Why did I decide to become a therapist?
It was like yesterday. I was maternity with my daughter. Then we lived outside the big city. Every day we went for a walk in the small but well-maintained garden of the village. Students were passing by, chatting cheerfully at the end of the classes. Then I stared at them and saw wonderful children with bright smiles on their faces. I asked myself if I could be useful to them with what I know and can be as a therapist. And I decided – I will meet with the school principal and suggest that I make profiled examinations of children for vertebral distortion and overweight. I can not say it was easy. Meetings with the headmaster of the local school and parents began, making individual cards and organizing reviews in child-friendly and teacher-friendly times. It was the beginning. Then it occurred to me to apply for a cabinet project to work with children with vertebral distortions. Here I hit the stone was lacking in my courage and faith that I would be doing it.
Motherhood was over, and I went back to work again. But she stood – the idea was not giving me peace. I remembered the enthusiasm I started with. I remembered the desire to study speech therapy and make the whole therapy for patients in need of rehabilitation and speech therapy. I graduated speech therapy. And as a joke, while I was glad I was already working as a speech therapist in two medical centers with children. At the hospital, I worked with adult patients who suffered a stroke.
The greatest unconditional award to me as a therapist is the joy of seeing the trust, the efforts and the desire of small and large patients to cope and move on.
Why do I think what I do is important?
Helping, feeling helpful, supporting and encouraging patients in difficult times of therapy is important to me. My communication with them, the individual approach to their treatment builds the whole process of successful recovery.
What inspires and motivates me to move forward?
Like every man and I have had doubts or been unsure about choosing a good approach of therapy. At such moments, the support and inspiration of my best friend returned the faith and the confidence in my abilities as a human and therapist. And when I saw on the next day that he/she – patients with mild achieved what until yesterday was difficult and impossible I say: “Well done girl – he/she can handle with this. He / she walks, talks, laughs independently and capable, happy to be himself “.
Having a cabinet for me was a dream, but a difficult situation. “Is it possible, will I deal with this, but if nobody calls and does not ask me for therapy and even advice?” There were questions that worried my mind and my spirit.
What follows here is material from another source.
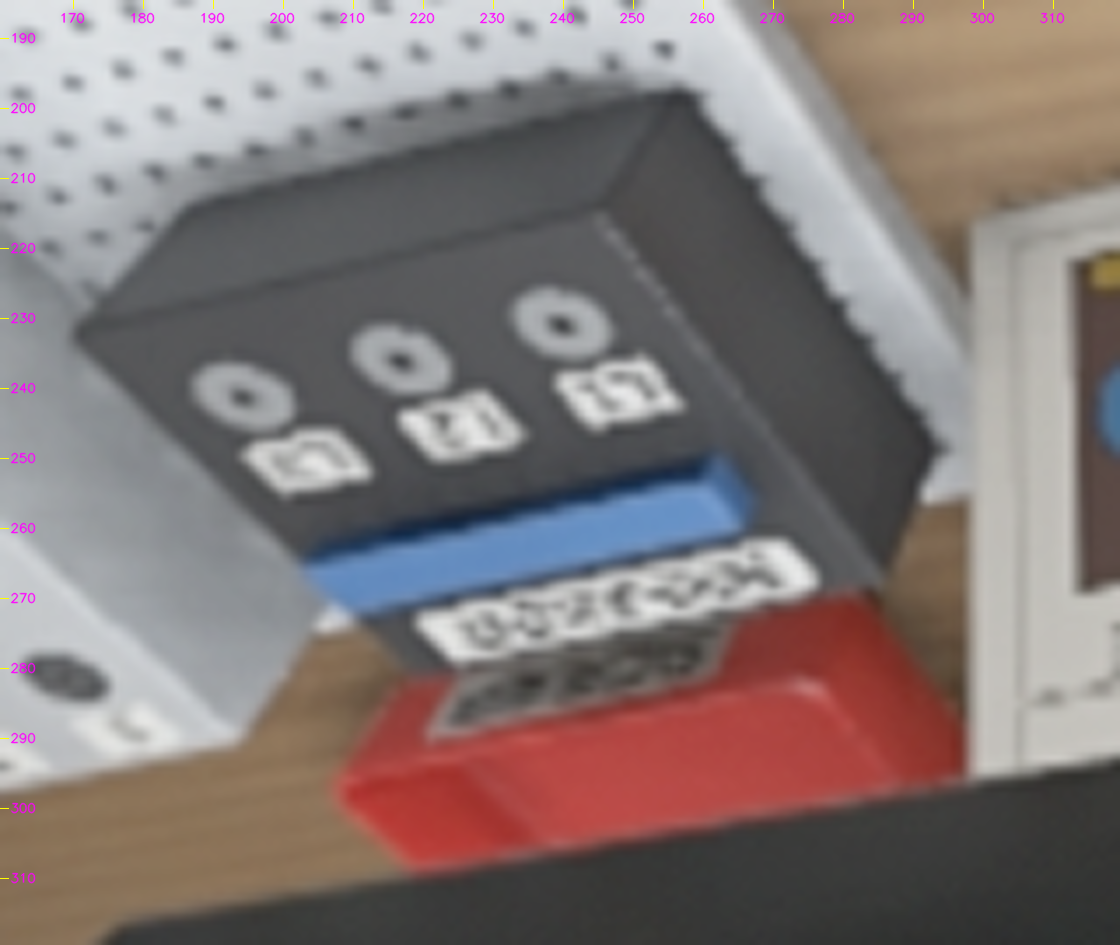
And then again she- Dimi with unconditional love and trust, faith and inspiration showed me: “it is possible, you can and you are doing it well , go and create a place created by you.” And it happened.
What’s better than being different and unique as emotion and value system. Yes, it impedes communication between people, but also helps to overcome barriers and prejudices, to accept differences among themselves to support, to rejoice and cry together, we are more humane and loving.
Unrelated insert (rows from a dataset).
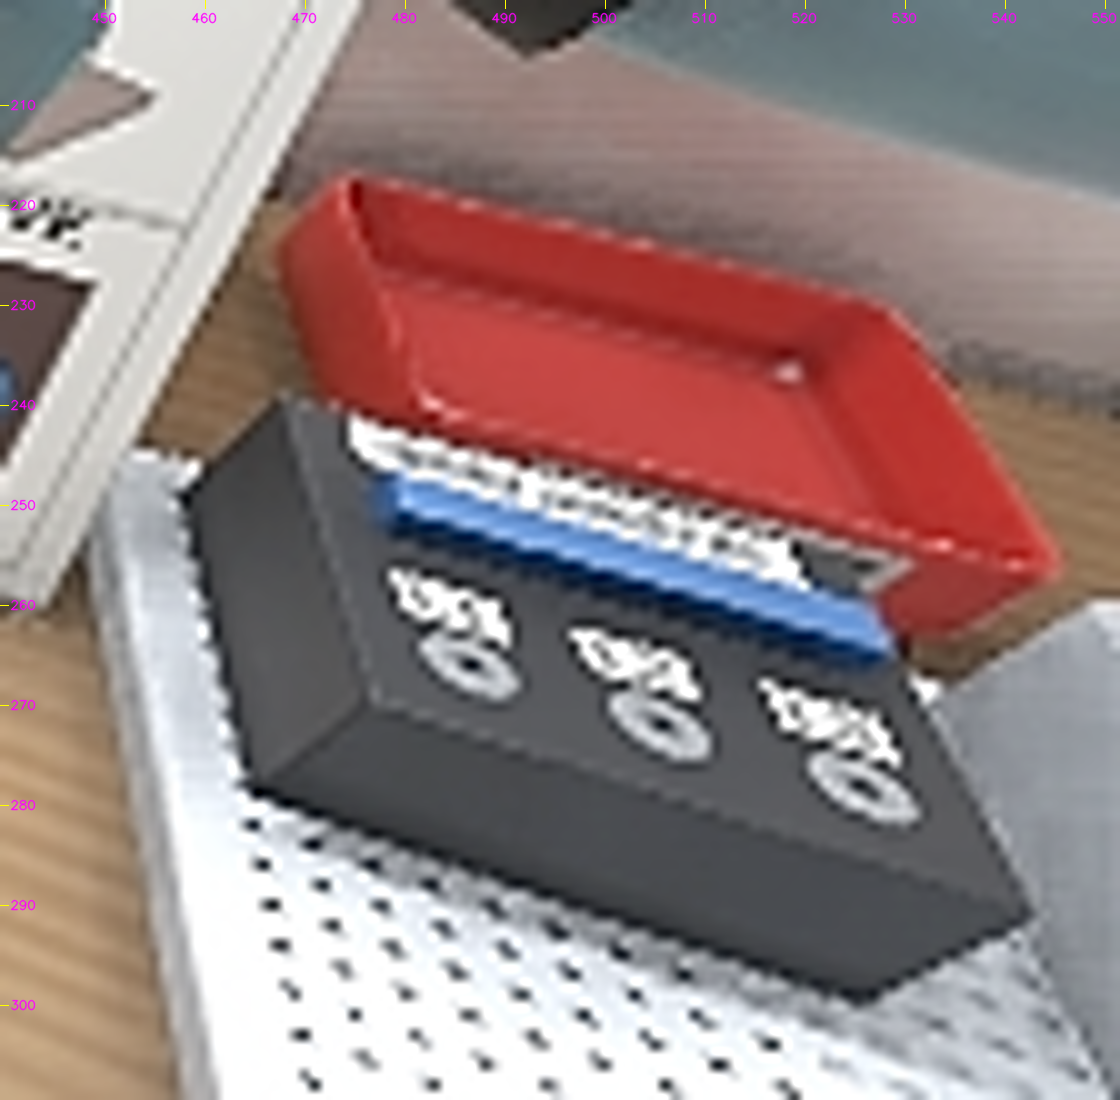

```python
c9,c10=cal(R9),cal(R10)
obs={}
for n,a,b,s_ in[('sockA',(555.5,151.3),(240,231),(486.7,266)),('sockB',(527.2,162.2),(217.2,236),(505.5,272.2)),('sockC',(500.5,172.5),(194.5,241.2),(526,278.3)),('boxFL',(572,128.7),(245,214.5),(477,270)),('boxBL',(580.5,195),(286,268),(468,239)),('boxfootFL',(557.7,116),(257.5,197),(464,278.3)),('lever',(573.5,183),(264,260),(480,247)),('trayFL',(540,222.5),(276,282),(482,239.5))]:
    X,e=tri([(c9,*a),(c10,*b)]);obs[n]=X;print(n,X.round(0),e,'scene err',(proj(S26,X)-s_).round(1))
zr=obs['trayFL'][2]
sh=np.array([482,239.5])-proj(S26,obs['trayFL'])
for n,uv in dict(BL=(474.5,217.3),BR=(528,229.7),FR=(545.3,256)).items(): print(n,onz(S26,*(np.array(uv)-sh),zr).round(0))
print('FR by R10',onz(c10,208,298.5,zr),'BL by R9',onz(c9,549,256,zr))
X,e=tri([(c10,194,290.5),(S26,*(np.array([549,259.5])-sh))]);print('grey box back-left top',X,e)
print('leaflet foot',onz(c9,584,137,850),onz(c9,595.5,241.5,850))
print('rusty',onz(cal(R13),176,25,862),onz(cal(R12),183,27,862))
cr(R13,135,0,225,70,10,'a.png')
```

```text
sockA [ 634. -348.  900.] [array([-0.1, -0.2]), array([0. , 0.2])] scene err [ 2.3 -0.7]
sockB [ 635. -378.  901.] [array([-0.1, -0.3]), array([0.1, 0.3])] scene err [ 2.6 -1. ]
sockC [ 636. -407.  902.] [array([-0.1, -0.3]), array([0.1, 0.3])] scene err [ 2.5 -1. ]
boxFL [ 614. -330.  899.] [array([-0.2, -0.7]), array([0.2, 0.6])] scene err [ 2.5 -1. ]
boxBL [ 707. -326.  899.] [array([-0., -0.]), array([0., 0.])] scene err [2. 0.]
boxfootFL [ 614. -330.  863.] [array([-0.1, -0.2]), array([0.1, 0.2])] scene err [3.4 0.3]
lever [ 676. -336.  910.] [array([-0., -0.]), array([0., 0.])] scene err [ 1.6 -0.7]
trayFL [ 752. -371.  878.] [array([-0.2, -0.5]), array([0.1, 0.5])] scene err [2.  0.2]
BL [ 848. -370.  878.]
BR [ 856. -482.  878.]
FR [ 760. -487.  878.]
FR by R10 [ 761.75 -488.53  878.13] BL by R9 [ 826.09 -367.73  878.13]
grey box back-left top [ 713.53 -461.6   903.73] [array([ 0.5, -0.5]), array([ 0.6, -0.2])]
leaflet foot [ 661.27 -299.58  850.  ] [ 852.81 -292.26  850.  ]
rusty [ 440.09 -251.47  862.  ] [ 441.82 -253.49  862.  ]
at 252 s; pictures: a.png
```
The therapist on the other side- patient!
The year is 2007 I just started working in Tokuda Hospital. Nothing and no one can stop me from working – devoted, full of joy and desire. And then, what do you think is happening ?! On the day of my birthday I stumble and fall in front of the elevator in the hospital. What now?! I am on the other side, not a therapist, but a patient. Then I realized, I realized how difficult it was to overcome the fear of pain and insecurity within yourself. How difficult it is to walk with two crutches and how easy to forget to move properly when you have not stepped on your feet for a long time. You feel stiff, the muscles are weak and the body immobile. Thanks to the efforts and professional support and support of my team colleagues, I succeeded in recovering.
What are the life lessons I learned on my way?
You will think, it goes like “on honey and butter.” Yes, but no, as somebody said. Here is my first patient with stroke and severe aphasia / speech impairment. I made the impossible possible – without much experience but with infinite devotion to work with him. We walked slowly, but confidently – first syllables, words, sentences. And then his wife decided to change the speech therapist. I did not know why, but I did not ask. I remember the pain and the insult then, but also the gratitude now, because that’s the good lesson that once you learn you understand how valuable it is and thank you for having it. This is only a small part of the development process you are going through to build yourself, to have the ability and the power to forgive, to thank and to love.
What are my plans for the future?
Every new day is a wonderful new opportunity – to create and to do good, to help and to support, to learn. And the future is here and now. What you are and want to be. Efforts and creativity in work today are related to the future tomorrow when you do not forget to smile, to thank you for the trust and faith in you.
And for the final of my story I will allow myself to quote Exupery and “The Little Prince” – “True only with the heart. The essential is invisible to the eyes.”